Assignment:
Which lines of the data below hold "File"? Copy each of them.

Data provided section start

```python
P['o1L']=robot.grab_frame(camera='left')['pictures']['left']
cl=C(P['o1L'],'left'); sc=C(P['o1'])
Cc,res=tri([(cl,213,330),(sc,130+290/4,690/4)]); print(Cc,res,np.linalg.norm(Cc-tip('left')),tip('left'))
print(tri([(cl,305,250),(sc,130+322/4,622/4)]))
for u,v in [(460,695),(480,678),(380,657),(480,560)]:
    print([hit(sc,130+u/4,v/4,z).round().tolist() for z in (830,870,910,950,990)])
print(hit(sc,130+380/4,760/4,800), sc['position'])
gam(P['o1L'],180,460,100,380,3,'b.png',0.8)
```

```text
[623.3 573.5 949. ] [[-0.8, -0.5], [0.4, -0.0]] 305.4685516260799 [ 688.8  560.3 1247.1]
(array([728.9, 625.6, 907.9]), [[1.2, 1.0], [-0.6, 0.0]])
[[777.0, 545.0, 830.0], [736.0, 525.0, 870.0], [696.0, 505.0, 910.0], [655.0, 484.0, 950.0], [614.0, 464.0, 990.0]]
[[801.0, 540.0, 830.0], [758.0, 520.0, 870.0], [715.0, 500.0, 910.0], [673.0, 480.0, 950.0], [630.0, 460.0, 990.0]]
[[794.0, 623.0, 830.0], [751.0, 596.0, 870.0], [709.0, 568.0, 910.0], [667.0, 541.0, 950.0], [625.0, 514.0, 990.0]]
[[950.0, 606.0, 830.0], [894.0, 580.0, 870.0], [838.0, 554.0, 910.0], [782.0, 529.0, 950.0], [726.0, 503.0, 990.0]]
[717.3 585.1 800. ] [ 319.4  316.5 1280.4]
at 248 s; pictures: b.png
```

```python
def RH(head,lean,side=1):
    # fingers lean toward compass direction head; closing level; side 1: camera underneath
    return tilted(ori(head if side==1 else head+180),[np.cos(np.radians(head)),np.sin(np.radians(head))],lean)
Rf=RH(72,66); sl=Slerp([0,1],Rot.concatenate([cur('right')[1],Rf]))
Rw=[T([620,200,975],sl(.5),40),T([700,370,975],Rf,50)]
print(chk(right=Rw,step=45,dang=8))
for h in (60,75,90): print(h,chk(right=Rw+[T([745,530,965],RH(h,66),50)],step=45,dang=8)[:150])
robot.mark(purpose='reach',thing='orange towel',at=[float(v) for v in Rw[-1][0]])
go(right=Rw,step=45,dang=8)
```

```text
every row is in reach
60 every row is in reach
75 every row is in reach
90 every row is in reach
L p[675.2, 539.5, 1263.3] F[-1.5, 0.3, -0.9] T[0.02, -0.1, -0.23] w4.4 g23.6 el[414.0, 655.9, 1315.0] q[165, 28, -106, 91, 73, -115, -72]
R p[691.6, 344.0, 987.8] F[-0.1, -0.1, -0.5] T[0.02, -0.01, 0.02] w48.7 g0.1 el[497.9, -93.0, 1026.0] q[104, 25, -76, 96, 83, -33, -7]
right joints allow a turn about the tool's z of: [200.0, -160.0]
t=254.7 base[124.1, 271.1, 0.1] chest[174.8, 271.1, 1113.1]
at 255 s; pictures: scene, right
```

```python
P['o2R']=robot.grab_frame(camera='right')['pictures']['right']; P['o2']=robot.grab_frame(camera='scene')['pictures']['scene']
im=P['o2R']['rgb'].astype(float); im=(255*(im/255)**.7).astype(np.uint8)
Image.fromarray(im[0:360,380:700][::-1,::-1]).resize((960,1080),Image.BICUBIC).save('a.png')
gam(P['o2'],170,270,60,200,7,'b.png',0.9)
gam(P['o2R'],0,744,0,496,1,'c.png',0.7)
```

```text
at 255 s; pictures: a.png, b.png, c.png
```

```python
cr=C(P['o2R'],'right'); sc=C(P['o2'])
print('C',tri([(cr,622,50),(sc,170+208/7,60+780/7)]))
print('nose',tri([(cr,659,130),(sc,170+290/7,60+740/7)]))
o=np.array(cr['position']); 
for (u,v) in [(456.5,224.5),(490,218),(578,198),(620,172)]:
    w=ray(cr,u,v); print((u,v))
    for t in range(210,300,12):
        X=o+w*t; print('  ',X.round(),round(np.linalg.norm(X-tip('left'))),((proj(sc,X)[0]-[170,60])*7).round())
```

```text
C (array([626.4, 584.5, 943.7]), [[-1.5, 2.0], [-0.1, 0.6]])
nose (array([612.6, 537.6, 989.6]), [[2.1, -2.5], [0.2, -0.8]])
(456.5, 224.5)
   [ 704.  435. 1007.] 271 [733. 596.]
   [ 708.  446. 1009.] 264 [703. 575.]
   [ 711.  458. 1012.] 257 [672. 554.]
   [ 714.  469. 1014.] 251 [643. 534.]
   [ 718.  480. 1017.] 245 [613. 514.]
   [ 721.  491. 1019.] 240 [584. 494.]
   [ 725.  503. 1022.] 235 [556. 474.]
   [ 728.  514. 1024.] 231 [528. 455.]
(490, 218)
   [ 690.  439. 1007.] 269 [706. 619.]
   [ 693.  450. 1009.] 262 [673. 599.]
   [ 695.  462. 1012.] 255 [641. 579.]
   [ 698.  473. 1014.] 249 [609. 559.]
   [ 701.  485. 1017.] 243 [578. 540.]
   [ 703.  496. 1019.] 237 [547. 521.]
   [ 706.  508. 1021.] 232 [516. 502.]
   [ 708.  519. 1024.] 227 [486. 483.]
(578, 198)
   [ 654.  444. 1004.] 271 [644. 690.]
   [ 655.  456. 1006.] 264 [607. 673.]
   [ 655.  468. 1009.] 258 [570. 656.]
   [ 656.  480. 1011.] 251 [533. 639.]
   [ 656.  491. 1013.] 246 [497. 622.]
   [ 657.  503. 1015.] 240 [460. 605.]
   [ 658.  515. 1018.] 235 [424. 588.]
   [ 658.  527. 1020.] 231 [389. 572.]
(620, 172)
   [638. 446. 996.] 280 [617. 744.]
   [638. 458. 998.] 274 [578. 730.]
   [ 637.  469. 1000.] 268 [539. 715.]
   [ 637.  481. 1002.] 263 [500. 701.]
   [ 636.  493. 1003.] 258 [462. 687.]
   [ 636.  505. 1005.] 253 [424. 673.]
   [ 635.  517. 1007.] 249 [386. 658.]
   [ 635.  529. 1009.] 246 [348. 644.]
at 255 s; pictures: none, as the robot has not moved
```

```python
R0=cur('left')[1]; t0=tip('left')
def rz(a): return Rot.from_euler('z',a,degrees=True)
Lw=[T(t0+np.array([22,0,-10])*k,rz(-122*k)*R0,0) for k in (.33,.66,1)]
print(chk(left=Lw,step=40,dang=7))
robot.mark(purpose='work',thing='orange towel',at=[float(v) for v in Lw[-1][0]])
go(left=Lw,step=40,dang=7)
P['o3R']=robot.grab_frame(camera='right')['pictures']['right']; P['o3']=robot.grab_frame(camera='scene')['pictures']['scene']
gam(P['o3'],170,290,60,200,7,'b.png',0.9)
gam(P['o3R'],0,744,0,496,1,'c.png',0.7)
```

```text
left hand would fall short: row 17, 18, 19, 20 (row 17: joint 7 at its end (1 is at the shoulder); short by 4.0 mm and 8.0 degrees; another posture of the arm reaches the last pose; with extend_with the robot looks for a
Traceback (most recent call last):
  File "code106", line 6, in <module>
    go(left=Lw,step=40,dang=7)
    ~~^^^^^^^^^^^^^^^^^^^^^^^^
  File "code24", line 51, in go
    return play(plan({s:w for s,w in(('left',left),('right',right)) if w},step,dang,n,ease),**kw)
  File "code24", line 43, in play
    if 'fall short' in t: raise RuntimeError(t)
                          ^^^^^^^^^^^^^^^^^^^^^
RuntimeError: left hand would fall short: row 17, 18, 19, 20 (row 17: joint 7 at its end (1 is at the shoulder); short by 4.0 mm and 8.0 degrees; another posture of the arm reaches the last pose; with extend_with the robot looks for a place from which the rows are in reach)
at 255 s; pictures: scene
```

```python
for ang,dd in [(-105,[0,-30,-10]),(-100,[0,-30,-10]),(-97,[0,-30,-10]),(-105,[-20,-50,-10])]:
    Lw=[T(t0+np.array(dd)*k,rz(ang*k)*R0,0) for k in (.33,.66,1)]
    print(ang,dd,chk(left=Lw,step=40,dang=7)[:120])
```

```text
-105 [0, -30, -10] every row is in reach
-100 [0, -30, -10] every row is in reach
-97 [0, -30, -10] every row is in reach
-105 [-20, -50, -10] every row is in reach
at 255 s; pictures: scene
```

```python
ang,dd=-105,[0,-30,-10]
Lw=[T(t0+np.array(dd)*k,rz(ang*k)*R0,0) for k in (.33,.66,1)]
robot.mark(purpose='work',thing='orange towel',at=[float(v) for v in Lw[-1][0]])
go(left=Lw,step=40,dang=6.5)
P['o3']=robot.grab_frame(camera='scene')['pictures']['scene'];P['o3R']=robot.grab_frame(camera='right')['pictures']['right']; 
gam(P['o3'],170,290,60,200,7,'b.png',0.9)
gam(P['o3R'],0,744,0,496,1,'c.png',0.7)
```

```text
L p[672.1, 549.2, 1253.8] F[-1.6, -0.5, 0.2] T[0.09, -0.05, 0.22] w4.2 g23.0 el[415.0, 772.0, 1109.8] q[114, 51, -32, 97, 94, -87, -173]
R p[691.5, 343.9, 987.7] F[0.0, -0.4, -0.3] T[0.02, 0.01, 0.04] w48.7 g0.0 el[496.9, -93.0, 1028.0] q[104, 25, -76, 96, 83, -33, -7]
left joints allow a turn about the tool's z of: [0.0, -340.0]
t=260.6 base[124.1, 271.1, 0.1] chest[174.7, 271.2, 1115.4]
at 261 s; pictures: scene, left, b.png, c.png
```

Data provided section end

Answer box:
  File "code106", line 6, in <module>
  File "code24", line 51, in go
  File "code24", line 43, in play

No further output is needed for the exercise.